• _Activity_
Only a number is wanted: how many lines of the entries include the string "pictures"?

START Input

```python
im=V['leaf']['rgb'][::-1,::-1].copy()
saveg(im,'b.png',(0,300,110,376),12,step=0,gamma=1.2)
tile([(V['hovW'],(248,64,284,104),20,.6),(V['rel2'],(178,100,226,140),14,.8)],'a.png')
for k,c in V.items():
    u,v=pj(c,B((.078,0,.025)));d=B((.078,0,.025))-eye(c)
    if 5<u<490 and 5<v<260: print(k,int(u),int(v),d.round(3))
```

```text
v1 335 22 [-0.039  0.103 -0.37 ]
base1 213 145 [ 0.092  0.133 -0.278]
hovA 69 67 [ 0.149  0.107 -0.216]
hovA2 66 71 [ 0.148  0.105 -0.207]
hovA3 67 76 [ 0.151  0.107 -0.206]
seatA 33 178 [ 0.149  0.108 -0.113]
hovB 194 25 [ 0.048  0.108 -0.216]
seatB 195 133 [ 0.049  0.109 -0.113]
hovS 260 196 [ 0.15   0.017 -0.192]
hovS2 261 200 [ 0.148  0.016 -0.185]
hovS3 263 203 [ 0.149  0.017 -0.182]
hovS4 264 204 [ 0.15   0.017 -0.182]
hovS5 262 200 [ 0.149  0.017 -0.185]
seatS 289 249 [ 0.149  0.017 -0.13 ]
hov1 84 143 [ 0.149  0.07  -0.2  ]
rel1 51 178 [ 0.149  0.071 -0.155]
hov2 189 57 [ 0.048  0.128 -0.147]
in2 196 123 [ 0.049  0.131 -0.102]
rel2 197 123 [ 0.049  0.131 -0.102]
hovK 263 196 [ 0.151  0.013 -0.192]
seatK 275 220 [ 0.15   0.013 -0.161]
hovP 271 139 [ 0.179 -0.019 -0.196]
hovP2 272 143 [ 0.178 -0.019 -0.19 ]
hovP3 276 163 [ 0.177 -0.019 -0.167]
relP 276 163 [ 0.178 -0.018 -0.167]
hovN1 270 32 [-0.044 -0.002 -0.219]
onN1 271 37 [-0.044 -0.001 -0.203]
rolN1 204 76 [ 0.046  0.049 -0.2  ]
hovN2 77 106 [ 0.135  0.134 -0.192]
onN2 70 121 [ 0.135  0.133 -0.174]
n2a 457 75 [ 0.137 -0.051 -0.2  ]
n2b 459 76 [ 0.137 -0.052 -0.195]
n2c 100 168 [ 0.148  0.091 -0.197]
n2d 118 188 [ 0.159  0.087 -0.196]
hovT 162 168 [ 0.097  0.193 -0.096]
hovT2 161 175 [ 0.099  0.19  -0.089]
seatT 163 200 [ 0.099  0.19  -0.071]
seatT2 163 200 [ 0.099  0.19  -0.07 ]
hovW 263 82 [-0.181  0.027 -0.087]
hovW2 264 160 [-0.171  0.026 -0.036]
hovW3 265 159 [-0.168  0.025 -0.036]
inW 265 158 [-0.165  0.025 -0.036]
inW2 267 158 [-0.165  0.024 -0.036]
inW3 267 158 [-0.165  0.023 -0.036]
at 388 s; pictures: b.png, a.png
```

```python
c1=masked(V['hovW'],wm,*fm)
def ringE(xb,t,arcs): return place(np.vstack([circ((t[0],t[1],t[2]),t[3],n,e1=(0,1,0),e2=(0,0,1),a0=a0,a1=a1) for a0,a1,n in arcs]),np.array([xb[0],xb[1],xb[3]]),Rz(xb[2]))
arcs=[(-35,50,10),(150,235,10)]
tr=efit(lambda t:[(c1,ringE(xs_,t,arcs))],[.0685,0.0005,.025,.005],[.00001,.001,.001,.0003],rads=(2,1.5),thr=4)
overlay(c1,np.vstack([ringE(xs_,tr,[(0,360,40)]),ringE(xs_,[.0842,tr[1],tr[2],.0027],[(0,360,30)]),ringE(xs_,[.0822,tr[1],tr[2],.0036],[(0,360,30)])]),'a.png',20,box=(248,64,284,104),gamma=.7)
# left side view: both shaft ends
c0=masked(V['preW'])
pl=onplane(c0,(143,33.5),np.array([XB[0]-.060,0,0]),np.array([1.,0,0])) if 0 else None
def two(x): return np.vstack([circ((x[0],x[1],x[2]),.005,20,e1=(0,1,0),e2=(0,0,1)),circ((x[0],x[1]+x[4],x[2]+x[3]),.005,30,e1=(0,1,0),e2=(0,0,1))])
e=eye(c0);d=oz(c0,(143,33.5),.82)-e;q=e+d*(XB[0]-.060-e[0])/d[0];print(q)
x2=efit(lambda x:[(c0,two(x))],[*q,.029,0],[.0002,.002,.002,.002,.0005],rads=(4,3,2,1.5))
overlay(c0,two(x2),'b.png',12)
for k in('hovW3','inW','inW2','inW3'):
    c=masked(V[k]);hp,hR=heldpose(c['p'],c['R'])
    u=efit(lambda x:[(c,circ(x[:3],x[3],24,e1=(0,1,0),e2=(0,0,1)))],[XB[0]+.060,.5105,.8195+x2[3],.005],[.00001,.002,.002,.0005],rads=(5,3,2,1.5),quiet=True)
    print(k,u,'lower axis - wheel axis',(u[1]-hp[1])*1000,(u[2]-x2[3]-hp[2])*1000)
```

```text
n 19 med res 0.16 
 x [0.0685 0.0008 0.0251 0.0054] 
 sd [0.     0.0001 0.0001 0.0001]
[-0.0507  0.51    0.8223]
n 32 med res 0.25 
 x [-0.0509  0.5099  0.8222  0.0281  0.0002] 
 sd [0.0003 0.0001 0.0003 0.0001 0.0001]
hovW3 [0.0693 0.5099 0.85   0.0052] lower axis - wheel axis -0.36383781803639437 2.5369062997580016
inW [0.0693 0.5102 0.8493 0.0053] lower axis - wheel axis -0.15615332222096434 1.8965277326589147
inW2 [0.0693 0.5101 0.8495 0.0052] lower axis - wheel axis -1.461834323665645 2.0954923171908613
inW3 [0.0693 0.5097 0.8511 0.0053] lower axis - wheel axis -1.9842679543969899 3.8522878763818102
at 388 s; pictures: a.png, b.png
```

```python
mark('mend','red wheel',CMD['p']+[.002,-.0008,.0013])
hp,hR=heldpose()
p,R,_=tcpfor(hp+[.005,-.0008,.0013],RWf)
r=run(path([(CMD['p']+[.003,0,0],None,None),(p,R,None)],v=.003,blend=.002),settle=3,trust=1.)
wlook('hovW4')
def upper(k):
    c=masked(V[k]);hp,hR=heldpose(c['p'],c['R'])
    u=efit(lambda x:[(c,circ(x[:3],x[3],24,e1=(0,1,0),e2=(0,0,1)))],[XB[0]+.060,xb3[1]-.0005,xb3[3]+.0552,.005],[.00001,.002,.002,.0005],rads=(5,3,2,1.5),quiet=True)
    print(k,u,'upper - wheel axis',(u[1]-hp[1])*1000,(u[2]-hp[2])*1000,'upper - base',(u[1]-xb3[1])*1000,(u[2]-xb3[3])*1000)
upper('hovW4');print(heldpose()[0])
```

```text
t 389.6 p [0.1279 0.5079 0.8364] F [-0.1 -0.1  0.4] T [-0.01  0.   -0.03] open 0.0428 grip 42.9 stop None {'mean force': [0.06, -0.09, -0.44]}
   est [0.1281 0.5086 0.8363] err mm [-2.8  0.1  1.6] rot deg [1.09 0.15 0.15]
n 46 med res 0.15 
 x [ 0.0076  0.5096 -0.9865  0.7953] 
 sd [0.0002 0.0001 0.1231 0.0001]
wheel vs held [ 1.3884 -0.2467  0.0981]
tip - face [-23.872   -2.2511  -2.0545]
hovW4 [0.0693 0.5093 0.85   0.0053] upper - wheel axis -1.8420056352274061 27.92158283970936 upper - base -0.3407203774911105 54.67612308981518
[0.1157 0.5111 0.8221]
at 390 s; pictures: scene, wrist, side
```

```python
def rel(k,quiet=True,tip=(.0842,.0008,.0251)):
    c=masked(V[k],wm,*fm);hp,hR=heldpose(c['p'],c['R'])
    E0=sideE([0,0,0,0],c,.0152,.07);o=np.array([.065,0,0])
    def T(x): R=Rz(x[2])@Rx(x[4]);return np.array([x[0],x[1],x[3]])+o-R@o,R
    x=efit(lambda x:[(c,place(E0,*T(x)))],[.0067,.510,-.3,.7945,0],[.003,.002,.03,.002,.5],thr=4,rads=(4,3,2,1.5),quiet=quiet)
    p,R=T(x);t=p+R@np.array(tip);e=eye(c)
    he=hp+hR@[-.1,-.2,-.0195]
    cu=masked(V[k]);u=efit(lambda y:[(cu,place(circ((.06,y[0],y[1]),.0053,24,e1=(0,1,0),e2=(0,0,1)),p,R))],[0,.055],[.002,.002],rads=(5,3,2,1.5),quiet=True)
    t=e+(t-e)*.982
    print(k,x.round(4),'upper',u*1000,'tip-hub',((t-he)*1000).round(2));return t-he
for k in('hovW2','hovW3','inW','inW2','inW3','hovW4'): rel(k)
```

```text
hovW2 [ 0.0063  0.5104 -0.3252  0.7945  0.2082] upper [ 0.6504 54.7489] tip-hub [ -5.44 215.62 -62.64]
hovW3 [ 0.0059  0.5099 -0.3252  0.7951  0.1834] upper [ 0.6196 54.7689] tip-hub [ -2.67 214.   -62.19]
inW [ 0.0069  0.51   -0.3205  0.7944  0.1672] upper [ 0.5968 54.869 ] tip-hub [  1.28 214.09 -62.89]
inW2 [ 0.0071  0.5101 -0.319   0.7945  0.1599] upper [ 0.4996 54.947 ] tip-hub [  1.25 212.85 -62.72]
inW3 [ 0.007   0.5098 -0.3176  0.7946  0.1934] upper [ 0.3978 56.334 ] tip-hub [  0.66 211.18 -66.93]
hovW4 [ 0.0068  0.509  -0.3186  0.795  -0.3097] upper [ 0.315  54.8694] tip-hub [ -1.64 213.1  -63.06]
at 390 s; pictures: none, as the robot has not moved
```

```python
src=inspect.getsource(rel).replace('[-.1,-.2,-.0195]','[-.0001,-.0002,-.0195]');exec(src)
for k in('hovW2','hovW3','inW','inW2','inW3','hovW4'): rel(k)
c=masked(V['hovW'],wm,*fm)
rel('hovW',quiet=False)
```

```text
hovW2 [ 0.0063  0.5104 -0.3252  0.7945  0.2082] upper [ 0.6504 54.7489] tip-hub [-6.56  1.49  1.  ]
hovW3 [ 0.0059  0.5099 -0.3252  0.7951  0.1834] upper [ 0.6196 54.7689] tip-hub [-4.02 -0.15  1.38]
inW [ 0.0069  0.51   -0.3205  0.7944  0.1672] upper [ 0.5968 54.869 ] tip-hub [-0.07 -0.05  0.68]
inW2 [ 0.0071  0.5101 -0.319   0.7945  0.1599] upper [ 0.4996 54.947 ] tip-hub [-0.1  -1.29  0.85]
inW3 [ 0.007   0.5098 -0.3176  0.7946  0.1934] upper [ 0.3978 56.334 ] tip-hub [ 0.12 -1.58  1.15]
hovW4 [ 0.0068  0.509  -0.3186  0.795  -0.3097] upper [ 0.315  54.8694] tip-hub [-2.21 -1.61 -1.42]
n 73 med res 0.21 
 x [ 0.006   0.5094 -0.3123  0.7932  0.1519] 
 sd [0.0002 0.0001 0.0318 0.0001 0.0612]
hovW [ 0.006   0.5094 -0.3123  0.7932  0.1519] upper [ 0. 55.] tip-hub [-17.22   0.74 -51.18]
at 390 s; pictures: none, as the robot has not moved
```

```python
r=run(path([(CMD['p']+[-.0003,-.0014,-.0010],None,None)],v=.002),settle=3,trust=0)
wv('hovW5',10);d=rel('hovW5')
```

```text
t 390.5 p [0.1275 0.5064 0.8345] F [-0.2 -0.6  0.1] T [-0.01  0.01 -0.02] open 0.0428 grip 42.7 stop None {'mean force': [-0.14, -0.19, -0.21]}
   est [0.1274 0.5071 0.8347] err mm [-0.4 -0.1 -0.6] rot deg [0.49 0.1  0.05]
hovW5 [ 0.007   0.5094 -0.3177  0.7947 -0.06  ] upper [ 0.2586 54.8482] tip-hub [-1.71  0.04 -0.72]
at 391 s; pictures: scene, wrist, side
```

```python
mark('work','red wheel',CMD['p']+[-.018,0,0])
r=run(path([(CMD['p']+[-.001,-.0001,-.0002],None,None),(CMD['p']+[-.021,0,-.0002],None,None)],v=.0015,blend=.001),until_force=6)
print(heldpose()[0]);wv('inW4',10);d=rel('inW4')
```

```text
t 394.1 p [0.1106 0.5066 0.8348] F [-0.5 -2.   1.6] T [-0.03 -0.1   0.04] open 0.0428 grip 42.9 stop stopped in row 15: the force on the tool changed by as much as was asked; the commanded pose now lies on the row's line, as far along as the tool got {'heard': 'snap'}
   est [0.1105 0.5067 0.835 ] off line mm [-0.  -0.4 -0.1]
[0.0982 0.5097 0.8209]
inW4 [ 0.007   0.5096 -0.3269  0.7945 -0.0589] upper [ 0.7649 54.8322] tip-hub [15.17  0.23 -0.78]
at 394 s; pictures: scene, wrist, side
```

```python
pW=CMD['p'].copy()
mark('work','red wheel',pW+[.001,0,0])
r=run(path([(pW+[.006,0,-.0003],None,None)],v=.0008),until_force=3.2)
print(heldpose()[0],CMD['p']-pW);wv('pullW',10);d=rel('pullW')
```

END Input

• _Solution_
7